Puede aplicarse el derecho internacional humanitario
Raúl Jiménez Vázquez
En la entrega anterior expuse mi opinión en el sentido de que la nación está inmersa en un conflicto armado interno al que le es aplicable el derecho internacional humanitario. A continuación daré la razón de mi dicho.
Los conflictos armados internos se rigen por el artículo tercero común de cuatro tratados internacionales conocidos como los Convenios de Ginebra, así como por su Protocolo II, el cual aún no ha sido suscrito por nuestro país. En palabras del Comité Internacional de la Cruz Roja, este precepto humanitario debe tener un ámbito tan vasto como sea posible y es por ello que ahí no se establece una definición propiamente dicha del conflicto armado interno. Sólo se requiere la existencia de una situación de enfrentamiento, combate u hostilidades abiertas entre dos o más grupos armados.

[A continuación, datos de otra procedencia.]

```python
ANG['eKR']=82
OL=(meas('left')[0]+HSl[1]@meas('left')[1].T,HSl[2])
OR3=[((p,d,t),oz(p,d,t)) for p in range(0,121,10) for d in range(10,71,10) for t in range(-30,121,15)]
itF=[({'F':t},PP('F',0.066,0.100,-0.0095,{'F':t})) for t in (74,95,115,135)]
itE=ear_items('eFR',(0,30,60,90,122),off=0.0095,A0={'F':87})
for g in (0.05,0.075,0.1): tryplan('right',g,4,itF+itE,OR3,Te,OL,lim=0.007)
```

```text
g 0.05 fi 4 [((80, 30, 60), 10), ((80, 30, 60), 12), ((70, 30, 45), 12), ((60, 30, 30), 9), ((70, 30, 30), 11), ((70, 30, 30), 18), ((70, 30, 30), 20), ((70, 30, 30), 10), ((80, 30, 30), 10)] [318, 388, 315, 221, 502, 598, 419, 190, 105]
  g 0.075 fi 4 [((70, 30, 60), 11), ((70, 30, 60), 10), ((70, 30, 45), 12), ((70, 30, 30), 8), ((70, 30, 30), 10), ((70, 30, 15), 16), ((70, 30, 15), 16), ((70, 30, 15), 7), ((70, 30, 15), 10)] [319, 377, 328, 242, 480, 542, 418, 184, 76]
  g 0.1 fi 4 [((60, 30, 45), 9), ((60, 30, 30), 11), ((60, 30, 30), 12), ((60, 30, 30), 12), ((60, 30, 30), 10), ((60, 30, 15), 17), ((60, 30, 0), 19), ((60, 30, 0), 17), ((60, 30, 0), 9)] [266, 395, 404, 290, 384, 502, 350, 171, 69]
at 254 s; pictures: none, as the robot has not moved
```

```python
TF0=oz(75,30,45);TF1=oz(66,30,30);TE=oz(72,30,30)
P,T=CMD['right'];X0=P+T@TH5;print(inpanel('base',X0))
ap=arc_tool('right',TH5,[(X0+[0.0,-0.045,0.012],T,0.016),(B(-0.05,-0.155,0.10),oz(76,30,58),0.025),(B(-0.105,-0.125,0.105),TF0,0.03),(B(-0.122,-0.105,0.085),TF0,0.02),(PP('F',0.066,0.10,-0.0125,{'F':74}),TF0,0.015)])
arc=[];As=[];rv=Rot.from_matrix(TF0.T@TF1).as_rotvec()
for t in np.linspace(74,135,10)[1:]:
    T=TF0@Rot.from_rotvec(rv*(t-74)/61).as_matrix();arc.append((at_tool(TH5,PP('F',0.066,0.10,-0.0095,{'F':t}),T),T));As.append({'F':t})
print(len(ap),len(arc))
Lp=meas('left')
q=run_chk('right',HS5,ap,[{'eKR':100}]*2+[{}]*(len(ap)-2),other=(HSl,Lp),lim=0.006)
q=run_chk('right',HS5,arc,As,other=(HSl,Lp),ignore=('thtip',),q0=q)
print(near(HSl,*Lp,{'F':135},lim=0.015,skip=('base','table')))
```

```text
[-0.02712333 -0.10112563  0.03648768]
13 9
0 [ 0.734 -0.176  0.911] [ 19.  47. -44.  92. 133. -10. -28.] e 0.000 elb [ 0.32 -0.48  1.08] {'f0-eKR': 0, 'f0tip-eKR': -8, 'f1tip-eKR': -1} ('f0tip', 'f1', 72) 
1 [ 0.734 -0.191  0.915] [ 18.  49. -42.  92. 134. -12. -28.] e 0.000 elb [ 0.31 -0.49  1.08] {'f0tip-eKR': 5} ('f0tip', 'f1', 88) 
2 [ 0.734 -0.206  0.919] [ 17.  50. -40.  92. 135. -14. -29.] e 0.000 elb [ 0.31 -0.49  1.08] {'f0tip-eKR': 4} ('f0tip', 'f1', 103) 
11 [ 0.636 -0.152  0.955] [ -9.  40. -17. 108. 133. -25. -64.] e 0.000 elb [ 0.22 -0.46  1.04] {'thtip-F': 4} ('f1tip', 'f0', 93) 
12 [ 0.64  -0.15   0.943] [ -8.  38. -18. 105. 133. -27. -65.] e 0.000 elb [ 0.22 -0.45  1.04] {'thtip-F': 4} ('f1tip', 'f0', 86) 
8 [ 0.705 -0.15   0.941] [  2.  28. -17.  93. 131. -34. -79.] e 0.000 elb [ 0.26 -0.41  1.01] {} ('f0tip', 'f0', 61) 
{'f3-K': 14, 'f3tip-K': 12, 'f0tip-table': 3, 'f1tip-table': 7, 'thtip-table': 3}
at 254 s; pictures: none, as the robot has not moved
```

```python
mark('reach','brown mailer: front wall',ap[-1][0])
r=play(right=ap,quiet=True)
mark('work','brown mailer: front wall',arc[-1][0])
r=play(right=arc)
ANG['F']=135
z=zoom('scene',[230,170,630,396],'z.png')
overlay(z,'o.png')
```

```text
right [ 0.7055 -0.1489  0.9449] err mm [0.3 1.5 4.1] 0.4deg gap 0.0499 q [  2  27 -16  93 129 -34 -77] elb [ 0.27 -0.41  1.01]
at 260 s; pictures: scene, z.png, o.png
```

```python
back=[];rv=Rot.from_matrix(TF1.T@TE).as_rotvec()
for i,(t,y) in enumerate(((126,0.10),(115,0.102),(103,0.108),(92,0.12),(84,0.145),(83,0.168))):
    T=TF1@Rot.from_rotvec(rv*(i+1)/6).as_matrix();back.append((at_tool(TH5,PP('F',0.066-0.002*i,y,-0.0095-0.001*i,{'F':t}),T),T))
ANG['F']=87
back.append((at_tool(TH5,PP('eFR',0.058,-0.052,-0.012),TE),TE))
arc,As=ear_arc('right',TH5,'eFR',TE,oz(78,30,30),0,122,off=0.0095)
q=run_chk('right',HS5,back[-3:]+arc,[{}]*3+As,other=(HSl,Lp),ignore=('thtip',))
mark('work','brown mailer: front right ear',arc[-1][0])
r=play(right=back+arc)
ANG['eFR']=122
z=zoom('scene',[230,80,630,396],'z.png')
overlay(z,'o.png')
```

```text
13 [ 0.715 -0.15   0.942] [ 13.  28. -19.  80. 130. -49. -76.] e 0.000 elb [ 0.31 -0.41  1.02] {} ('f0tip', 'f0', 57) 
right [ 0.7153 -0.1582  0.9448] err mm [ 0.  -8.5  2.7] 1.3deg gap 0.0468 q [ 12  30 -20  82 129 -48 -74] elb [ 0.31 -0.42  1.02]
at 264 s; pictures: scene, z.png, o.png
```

Empero, en la jurisprudencia internacional se ha establecido que la tipificación de esta figura implica un cierto grado de intensidad. Al respecto, en el caso “La Tablada”, la Comisión Interamericana de Derechos Humanos interpretó que el artículo tercero común era aplicable al caso concreto aun cuando la confrontación entre las fuerzas gubernamentales y un grupo armado duró aproximadamente 30 horas. En el caso “Bemba”, la Corte Penal Internacional determinó que dicho requisito se satisface incluso cuando los combates tienen una duración de tan sólo cinco meses. En el caso “Boskoski” el Tribunal Penal Internacional para la antigua Yugoslavia discernió que la aplicabilidad del artículo tercero común se refuerza cuando el gobierno utiliza el ejército para combatir a los grupos armados.
Sin duda los conceptos precedentes son aplicables a la situación de extrema violencia que está sacudiendo a la nación ya que desde hace casi nueve años existe una abierta confrontación armada entre casi cincuenta mil efectivos militares y la delincuencia organizada, cuya máxima expresión de beligerancia ha sido la utilización de lanzacohetes capaces de derribar aeronaves blindadas.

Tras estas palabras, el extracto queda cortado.